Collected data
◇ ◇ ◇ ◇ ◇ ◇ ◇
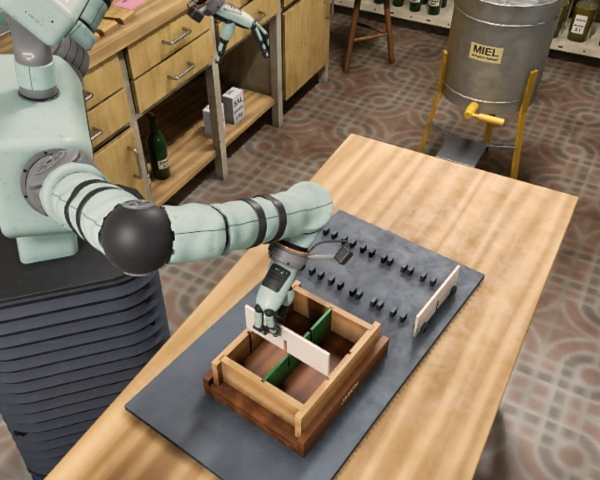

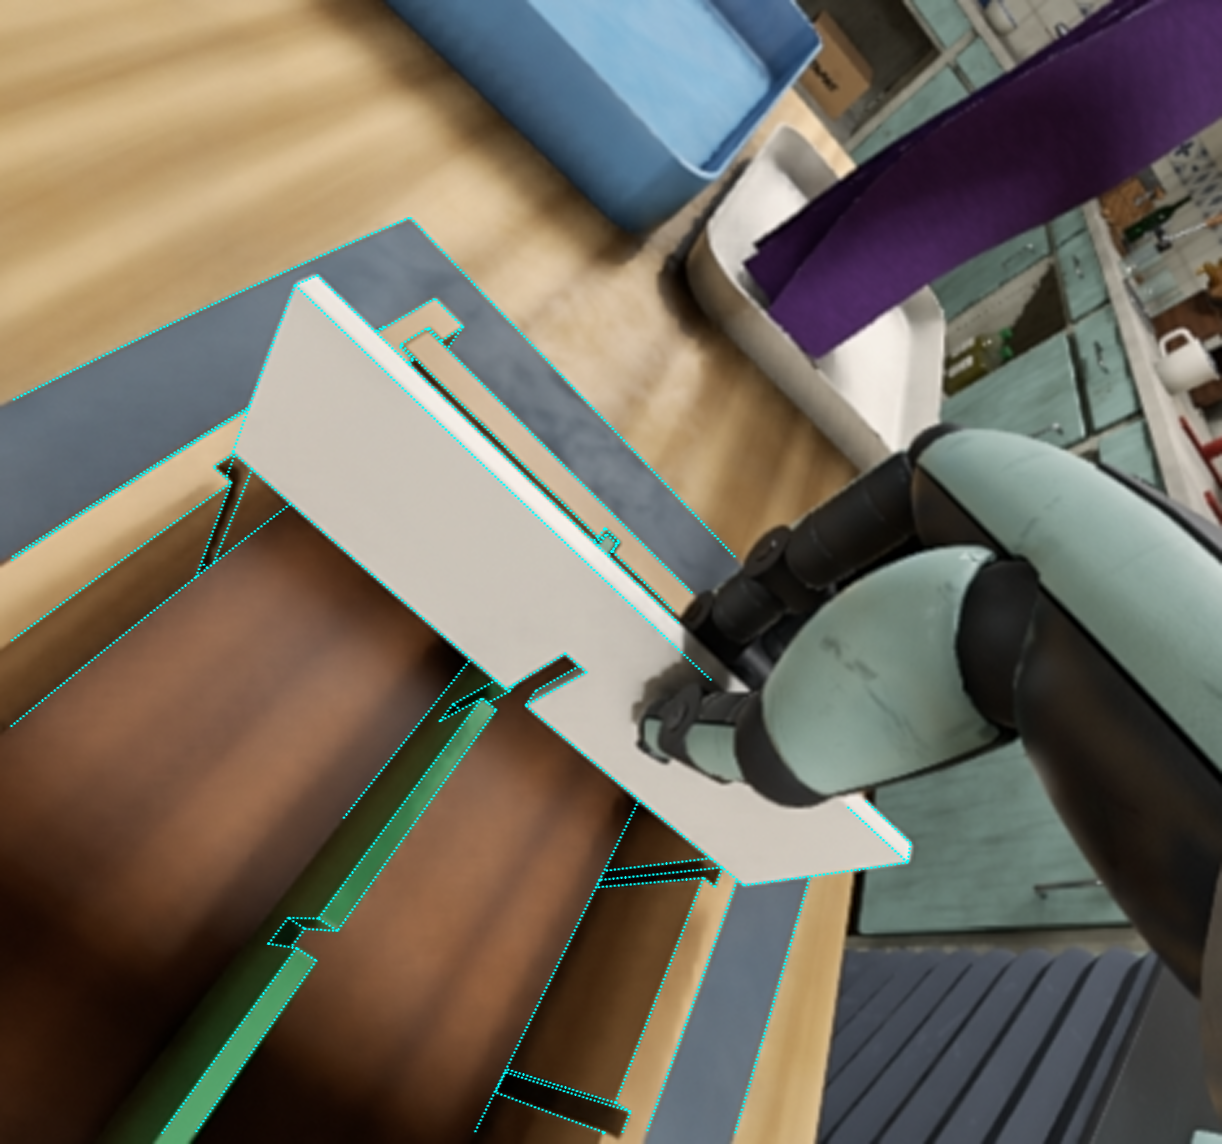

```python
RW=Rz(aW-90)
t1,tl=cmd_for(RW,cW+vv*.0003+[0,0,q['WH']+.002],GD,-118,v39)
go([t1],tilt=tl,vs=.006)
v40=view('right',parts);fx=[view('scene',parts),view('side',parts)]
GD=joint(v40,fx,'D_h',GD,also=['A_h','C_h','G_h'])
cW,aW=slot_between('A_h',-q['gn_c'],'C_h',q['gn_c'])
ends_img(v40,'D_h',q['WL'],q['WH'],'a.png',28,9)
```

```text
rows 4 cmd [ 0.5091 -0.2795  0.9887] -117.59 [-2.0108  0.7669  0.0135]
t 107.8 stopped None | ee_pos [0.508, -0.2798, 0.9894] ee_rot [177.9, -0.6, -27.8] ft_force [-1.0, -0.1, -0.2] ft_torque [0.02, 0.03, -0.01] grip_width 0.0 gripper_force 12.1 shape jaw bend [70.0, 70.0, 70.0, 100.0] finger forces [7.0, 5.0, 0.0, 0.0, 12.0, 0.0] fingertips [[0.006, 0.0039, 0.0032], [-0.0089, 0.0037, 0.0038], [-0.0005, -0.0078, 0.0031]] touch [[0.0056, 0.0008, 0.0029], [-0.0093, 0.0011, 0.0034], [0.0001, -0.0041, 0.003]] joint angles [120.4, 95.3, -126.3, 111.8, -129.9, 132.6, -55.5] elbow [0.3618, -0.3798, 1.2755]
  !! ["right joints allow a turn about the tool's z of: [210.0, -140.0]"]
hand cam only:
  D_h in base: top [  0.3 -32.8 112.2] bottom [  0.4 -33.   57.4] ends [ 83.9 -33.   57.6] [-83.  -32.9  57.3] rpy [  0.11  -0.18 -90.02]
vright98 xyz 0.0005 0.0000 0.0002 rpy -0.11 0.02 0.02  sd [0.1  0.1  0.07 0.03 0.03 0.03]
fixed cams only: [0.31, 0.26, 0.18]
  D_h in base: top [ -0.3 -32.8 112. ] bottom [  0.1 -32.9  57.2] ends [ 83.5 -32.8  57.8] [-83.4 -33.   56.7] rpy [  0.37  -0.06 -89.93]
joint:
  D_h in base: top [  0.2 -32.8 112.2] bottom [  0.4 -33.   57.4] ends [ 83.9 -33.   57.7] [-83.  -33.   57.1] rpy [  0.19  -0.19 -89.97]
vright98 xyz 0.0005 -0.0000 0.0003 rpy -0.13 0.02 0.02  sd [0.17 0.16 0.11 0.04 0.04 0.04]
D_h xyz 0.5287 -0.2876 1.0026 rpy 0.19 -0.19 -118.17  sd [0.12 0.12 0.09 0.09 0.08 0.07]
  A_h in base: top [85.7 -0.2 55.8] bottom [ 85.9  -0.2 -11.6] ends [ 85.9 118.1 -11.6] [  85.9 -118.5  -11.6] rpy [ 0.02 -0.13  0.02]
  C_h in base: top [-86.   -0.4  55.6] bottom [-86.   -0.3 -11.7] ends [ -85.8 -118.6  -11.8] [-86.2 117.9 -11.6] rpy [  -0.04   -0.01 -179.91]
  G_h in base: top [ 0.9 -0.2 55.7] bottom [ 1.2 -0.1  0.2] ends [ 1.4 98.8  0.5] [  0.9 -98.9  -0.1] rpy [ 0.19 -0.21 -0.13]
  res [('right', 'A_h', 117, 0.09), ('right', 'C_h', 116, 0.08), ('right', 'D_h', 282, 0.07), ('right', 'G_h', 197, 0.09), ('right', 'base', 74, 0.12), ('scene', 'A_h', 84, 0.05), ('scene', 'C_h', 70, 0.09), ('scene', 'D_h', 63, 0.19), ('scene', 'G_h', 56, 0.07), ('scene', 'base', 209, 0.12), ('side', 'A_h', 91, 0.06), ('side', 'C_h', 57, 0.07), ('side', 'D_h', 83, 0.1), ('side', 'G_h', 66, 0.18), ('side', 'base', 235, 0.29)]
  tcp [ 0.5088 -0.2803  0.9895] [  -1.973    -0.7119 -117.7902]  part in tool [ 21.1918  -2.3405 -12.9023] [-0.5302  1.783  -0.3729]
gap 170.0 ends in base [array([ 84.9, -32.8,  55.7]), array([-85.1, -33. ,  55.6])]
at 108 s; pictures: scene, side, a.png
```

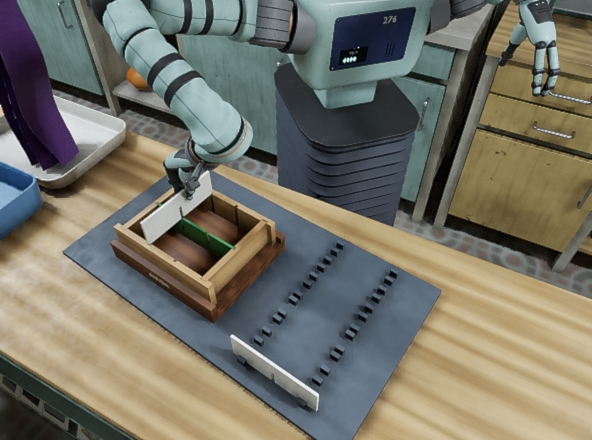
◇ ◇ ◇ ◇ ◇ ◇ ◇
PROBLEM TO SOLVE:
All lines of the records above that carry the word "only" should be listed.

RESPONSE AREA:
hand cam only:
fixed cams only: [0.31, 0.26, 0.18]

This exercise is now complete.